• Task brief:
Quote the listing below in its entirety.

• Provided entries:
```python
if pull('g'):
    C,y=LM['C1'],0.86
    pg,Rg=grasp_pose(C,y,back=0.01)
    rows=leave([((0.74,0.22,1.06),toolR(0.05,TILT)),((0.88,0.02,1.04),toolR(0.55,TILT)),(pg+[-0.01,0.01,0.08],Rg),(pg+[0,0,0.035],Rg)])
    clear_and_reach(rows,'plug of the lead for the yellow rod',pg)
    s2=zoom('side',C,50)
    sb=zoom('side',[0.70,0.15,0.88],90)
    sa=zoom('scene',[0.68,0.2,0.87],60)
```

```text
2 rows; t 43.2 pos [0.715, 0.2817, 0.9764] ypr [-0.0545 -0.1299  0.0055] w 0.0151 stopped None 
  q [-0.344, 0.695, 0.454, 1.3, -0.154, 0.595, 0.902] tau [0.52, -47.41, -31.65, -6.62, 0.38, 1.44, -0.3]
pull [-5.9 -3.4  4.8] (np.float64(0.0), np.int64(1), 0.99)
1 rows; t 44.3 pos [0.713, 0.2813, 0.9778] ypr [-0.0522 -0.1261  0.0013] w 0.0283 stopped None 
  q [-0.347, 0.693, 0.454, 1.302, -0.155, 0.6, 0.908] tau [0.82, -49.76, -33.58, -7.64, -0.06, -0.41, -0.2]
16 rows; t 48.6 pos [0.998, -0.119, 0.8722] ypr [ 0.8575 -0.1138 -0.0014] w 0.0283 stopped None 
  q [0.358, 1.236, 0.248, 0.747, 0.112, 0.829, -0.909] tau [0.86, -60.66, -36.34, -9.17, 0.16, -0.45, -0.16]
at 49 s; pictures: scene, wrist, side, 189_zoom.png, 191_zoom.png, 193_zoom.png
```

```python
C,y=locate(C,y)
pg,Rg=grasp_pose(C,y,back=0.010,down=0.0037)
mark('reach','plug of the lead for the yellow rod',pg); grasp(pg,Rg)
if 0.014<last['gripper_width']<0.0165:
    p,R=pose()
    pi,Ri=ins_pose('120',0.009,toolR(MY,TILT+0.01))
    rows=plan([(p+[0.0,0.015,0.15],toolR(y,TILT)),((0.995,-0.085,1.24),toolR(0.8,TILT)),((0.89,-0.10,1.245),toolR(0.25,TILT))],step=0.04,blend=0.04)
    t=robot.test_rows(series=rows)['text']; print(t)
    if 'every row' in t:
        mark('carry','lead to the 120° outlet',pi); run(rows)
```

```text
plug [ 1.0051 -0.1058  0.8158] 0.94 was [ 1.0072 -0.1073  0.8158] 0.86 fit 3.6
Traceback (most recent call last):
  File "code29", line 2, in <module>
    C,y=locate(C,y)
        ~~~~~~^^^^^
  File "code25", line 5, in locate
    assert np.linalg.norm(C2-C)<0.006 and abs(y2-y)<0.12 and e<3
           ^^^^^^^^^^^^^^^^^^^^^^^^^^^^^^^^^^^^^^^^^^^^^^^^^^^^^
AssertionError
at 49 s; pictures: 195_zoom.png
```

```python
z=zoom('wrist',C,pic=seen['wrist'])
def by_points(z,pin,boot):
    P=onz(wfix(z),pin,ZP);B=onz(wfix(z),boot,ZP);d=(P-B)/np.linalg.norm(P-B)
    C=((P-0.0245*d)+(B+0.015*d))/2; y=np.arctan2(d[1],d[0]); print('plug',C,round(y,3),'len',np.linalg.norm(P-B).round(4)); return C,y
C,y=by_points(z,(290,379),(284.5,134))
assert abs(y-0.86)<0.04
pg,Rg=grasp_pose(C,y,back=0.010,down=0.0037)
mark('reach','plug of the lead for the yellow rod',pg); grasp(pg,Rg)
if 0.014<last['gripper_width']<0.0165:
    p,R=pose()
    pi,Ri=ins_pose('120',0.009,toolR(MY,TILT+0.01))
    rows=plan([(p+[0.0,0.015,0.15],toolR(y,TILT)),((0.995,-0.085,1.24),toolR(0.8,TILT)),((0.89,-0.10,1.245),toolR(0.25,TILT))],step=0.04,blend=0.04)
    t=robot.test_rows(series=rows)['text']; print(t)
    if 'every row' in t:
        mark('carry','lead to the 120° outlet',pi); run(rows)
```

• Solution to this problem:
```python
if pull('g'):
    C,y=LM['C1'],0.86
    pg,Rg=grasp_pose(C,y,back=0.01)
    rows=leave([((0.74,0.22,1.06),toolR(0.05,TILT)),((0.88,0.02,1.04),toolR(0.55,TILT)),(pg+[-0.01,0.01,0.08],Rg),(pg+[0,0,0.035],Rg)])
    clear_and_reach(rows,'plug of the lead for the yellow rod',pg)
    s2=zoom('side',C,50)
    sb=zoom('side',[0.70,0.15,0.88],90)
    sa=zoom('scene',[0.68,0.2,0.87],60)
```

```text
2 rows; t 43.2 pos [0.715, 0.2817, 0.9764] ypr [-0.0545 -0.1299  0.0055] w 0.0151 stopped None 
  q [-0.344, 0.695, 0.454, 1.3, -0.154, 0.595, 0.902] tau [0.52, -47.41, -31.65, -6.62, 0.38, 1.44, -0.3]
pull [-5.9 -3.4  4.8] (np.float64(0.0), np.int64(1), 0.99)
1 rows; t 44.3 pos [0.713, 0.2813, 0.9778] ypr [-0.0522 -0.1261  0.0013] w 0.0283 stopped None 
  q [-0.347, 0.693, 0.454, 1.302, -0.155, 0.6, 0.908] tau [0.82, -49.76, -33.58, -7.64, -0.06, -0.41, -0.2]
16 rows; t 48.6 pos [0.998, -0.119, 0.8722] ypr [ 0.8575 -0.1138 -0.0014] w 0.0283 stopped None 
  q [0.358, 1.236, 0.248, 0.747, 0.112, 0.829, -0.909] tau [0.86, -60.66, -36.34, -9.17, 0.16, -0.45, -0.16]
at 49 s; pictures: scene, wrist, side, 189_zoom.png, 191_zoom.png, 193_zoom.png
```

```python
C,y=locate(C,y)
pg,Rg=grasp_pose(C,y,back=0.010,down=0.0037)
mark('reach','plug of the lead for the yellow rod',pg); grasp(pg,Rg)
if 0.014<last['gripper_width']<0.0165:
    p,R=pose()
    pi,Ri=ins_pose('120',0.009,toolR(MY,TILT+0.01))
    rows=plan([(p+[0.0,0.015,0.15],toolR(y,TILT)),((0.995,-0.085,1.24),toolR(0.8,TILT)),((0.89,-0.10,1.245),toolR(0.25,TILT))],step=0.04,blend=0.04)
    t=robot.test_rows(series=rows)['text']; print(t)
    if 'every row' in t:
        mark('carry','lead to the 120° outlet',pi); run(rows)
```

```text
plug [ 1.0051 -0.1058  0.8158] 0.94 was [ 1.0072 -0.1073  0.8158] 0.86 fit 3.6
Traceback (most recent call last):
  File "code29", line 2, in <module>
    C,y=locate(C,y)
        ~~~~~~^^^^^
  File "code25", line 5, in locate
    assert np.linalg.norm(C2-C)<0.006 and abs(y2-y)<0.12 and e<3
           ^^^^^^^^^^^^^^^^^^^^^^^^^^^^^^^^^^^^^^^^^^^^^^^^^^^^^
AssertionError
at 49 s; pictures: 195_zoom.png
```

```python
z=zoom('wrist',C,pic=seen['wrist'])
def by_points(z,pin,boot):
    P=onz(wfix(z),pin,ZP);B=onz(wfix(z),boot,ZP);d=(P-B)/np.linalg.norm(P-B)
    C=((P-0.0245*d)+(B+0.015*d))/2; y=np.arctan2(d[1],d[0]); print('plug',C,round(y,3),'len',np.linalg.norm(P-B).round(4)); return C,y
C,y=by_points(z,(290,379),(284.5,134))
assert abs(y-0.86)<0.04
pg,Rg=grasp_pose(C,y,back=0.010,down=0.0037)
mark('reach','plug of the lead for the yellow rod',pg); grasp(pg,Rg)
if 0.014<last['gripper_width']<0.0165:
    p,R=pose()
    pi,Ri=ins_pose('120',0.009,toolR(MY,TILT+0.01))
    rows=plan([(p+[0.0,0.015,0.15],toolR(y,TILT)),((0.995,-0.085,1.24),toolR(0.8,TILT)),((0.89,-0.10,1.245),toolR(0.25,TILT))],step=0.04,blend=0.04)
    t=robot.test_rows(series=rows)['text']; print(t)
    if 'every row' in t:
        mark('carry','lead to the 120° outlet',pi); run(rows)
```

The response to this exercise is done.